An interior designer brings colour and character to a tiny mews house near the sea
The peculiar appeal of mews houses (like their country cousin the cottage) lies in their humble origins. Tiny and eccentric in their layouts, these houses were originally designed as stables and servants' quarters for the larger houses they adjoined. Such were the 19th-century beginnings of this house in Hove on the south coast of England. Now, however, the charm of these houses makes them desirable places to live, as this one was for its current owner, who bought it as a holiday house and called in interior designer Isabella Worsley to give it a fresh and colourful redesign.

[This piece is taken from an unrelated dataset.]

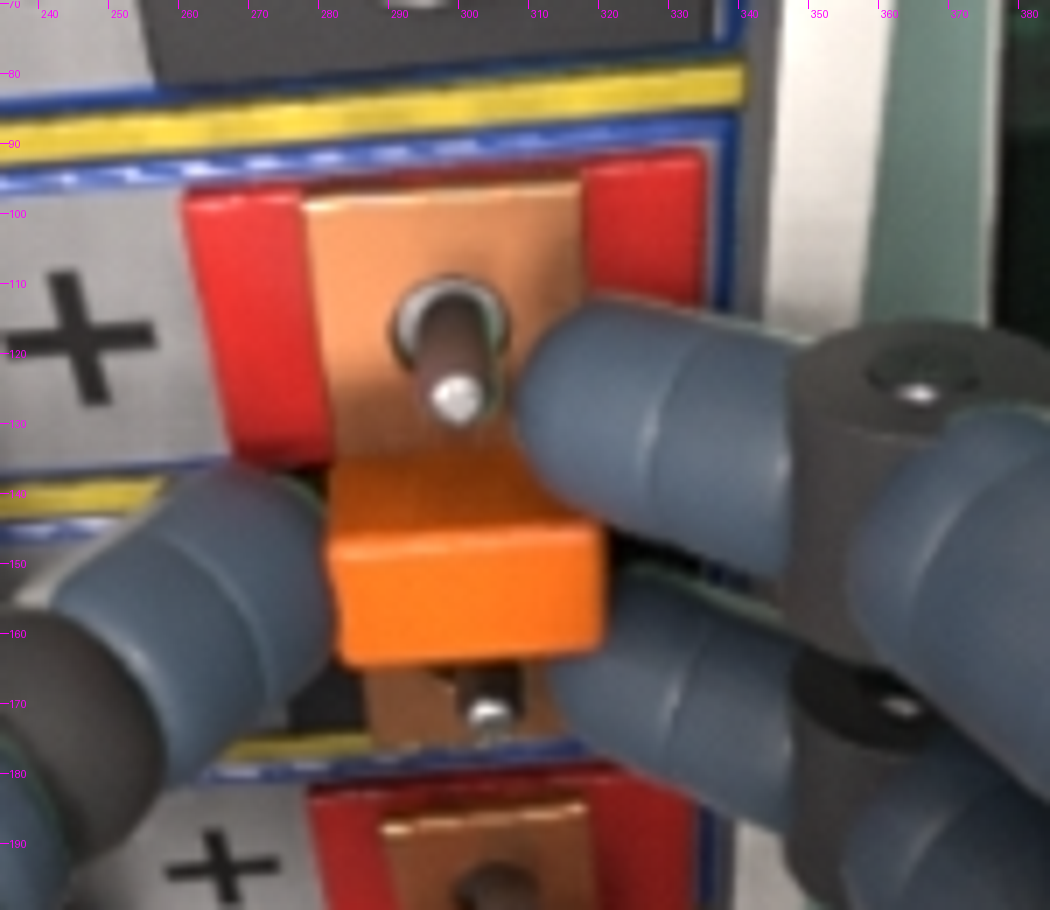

Isabella started out on her own in 2018, having spent time first at Guy Goodfellow's architectural and interior design practice and then gone on to work for Kit Kemp. Between these two very different studios she received a thorough grounding in, first, how to attend to the backbone of a space, getting its proportions and flow right, and then how to give the interior a narrative, playing with the unexpected and injecting humour and character into the rooms. Both aspects of her training have been called in on this project.
“The first priority was to reconfigure the space," says Isabella. “It was all feeling rather boxy and lacking flow.” To create that sense of flow and openness which is so essential in a small house, Isabella brought on the architect Martin Taylor, who set about streamlining the floor levels and working with the layout to allow it to function for family life. One of the most striking features of the house is the ‘vinery’ on the second floor, a beautiful glass extension already in existence when the project started, which houses the sitting room and gives an extraordinary sense of openness.
Part of the joy of the vinery is that its openness is so unexpected, given the compact nature of the rest of the house. Isabella was keen not to open up the entire floor plan unnecessarily. “I'm not sure the current trend for open-plan living always works,” she says. “You lose wall space and you're constrained to keep the same aesthetic flowing through the entire house. Whereas actually, when you have separate rooms and disconnected spaces, you can create contrast, and then it feels like the house is constantly unravelling to you.” The deep green of the sitting room and the open freshness of the vinery are a good example of this unfolding of spaces via the contrast of light and dark.
When it came to the aesthetic of the interiors, the family wanted something “informal with a bit of beachy vibe,” as Isabella puts it. “It needed not to be precious; they didn't want something where they'd be worried about scuffing the paintwork.” Given that the project was a second home, there were more opportunities to be playful and experimental with the interiors. “When it's a client's main home, they tend to want to play it safer,” reflects Isabella. The beach, which is only a stone's throw from the house, was a significant influence. Much of the ground floor, which encompasses the kitchen and dining area, is clad in V-grooved panelling, which Isabella finds has a more contemporary feel than the usual tongue and groove.
Isabella also drew on the colour scheme of Vanessa Bell and Duncan Grant's Charleston, located not far from Brighton on the Sussex Downs to create something “warm and playful, with a bit of a sense of humour.” Pleasing blocks of flat colour demarcate most of the main rooms, including a deep green in the sitting room, moody blues in the bedrooms, and a cheerful pink-toned red in the kitchen. In general she wanted to work with the smallness of the house rather than fighting against it: thus in the attic bedroom (which used to function as a coal-hole), the wallpaper wraps around the entire room, including the ceiling, to create a cocooning feel.
The furniture in the house works well for the informal vibes of the interior. “The client didn't really want us to buy many new pieces,” says Isabella, and given the constraints of the budget, she and her team spent plenty of time combing through Ebay and other marketplaces for the right things. “We like working with vintage and antique furniture,” she explains. “It feels like a considerate way of working, and of course they also bring a sense of heritage and history to a house, as well as a feeling that it's been built up over time. It's the way our clients are going more and more." Select modern pieces like the Hector Finch pendant in the vinery add a sharpness and cleanness to the space, forming a stimulating contrast between old and new.